The findings delineate a temporal cascade initiated by HED feeding: rapid gut microbiota dysbiosis emerges within one week, marked by reduced diversity and pronounced taxonomic shifts (increased Firmicutes/Erysipelotrichaceae, decreased Bacteroidetes and Verrucomicrobiaceae). This early dysbiosis precedes and likely contributes to hepatic lipid accumulation detected by 4 weeks, consistent with gut–liver axis mechanisms whereby microbial products influence hepatic metabolism. Concurrently, neuroinflammation manifests as microglial activation in the intermediate NTS after 4 weeks and intensifies by 26 weeks, supporting a gut–brain inflammatory pathway and vagal remodeling with HED diets. Systemic inflammatory signaling shows broader alterations after prolonged exposure (26 weeks), including elevations in leptin, MCP-1, SCF, FGFβ, and TGFβ and reductions in certain cytokines (e.g., IFNγ, IL-5), reflecting chronic low-grade inflammation associated with obesity. Despite normalization of caloric intake after the first week, HED-fed rats accrued more body weight and adiposity than LED controls, indicating that diet composition drives adverse metabolic outcomes independent of total energy intake. The sustained enrichment of SCFA-producing Ruminococcaceae alongside increased hepatic lipid content suggests complex microbiota–host interactions; SCFAs may modulate hepatic lipid handling and potentially limit progression beyond steatosis. Overall, the results support the hypotheses that HED induces progressive dysbiosis, NAFLD, microglial activation, and systemic inflammatory changes, and they clarify the sequence and persistence of these effects over six months.

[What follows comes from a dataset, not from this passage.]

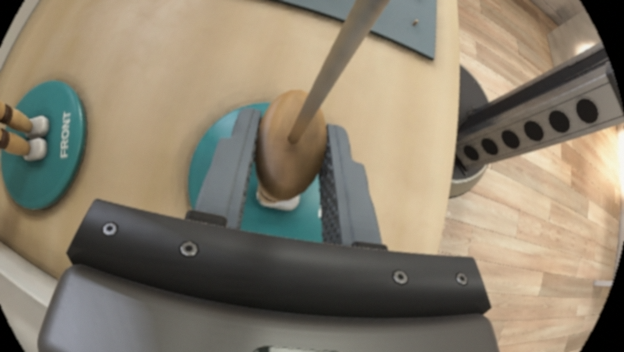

Long-term HED diet in male Sprague-Dawley rats produced: (1) rapid gut microbiota dysbiosis within one week; (2) increased adiposity and body weight despite comparable long-term caloric intake to controls; (3) hepatic steatosis evident by 4 weeks and persisting to 26 weeks; (4) progressive microglial activation in the intermediate NTS; and (5) significant alterations in circulating cytokines/chemokines (notably leptin, MCP-1, SCF, FGFβ, TGFβ) after prolonged exposure. This work uniquely integrates longitudinal and cross-sectional assessments of microbiota, hepatic pathology, neuroinflammation, and systemic inflammation within a single cohort, establishing a timeline where dysbiosis precedes hepatic and neural inflammatory changes. Future research should assess causality using microbiota-targeted interventions (e.g., pre/probiotics, antibiotics, fecal microbiota transfer), dissect gut–vagus–brain signaling mechanisms, evaluate sex and strain differences, and determine reversibility with diet normalization or metabolic therapies.

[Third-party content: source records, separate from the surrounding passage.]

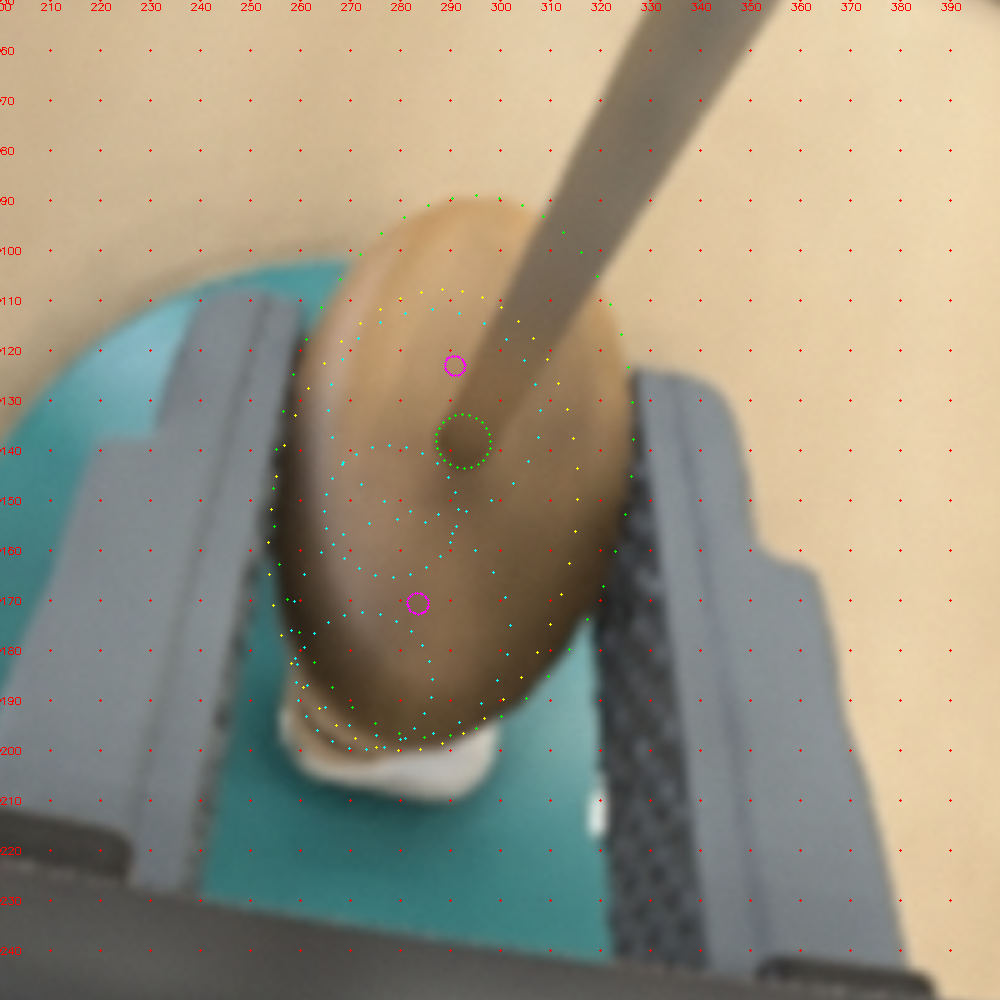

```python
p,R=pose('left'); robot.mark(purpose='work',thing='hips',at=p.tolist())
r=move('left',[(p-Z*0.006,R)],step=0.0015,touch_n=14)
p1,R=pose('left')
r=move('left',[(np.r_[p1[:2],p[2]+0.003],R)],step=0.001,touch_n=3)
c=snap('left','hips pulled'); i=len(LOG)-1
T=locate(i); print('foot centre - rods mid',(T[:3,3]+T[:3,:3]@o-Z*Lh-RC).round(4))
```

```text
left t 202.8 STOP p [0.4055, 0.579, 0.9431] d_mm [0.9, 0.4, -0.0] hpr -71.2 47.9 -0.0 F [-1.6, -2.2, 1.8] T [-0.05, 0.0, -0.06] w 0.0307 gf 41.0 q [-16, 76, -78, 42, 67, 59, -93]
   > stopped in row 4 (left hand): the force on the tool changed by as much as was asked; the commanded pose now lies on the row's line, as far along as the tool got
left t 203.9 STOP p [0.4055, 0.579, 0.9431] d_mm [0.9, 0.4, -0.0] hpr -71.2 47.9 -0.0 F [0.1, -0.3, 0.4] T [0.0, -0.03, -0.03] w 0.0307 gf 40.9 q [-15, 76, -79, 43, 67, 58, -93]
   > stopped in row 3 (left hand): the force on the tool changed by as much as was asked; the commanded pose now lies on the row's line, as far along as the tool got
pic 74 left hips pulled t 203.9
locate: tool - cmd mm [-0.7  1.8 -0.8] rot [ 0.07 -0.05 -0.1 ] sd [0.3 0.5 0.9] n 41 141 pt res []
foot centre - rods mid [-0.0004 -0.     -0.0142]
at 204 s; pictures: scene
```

- Species/strain and sex: Only male Sprague-Dawley rats were studied, limiting generalizability across sexes, strains, and species. - Sample sizes: Subsets used for specific assays (e.g., microglia n≈5 per HED group) may limit statistical power for some endpoints. - Control design: LED controls were primarily endpoint (26-week) comparisons; longitudinal LED timepoints were not assessed, complicating separation of diet effects from aging for some serum markers. - Cytokine quantification: Reported as ELISA optical densities for multiplex kit rather than absolute concentrations for all analytes, which may limit cross-study comparisons. - Diet composition: A single HED formulation (45% fat, 20% sucrose) was used; findings may differ with other macronutrient compositions. - Microbiota resolution: 16S rRNA profiling provides genus/family-level resolution; metagenomic or metabolomic analyses would better define functional changes.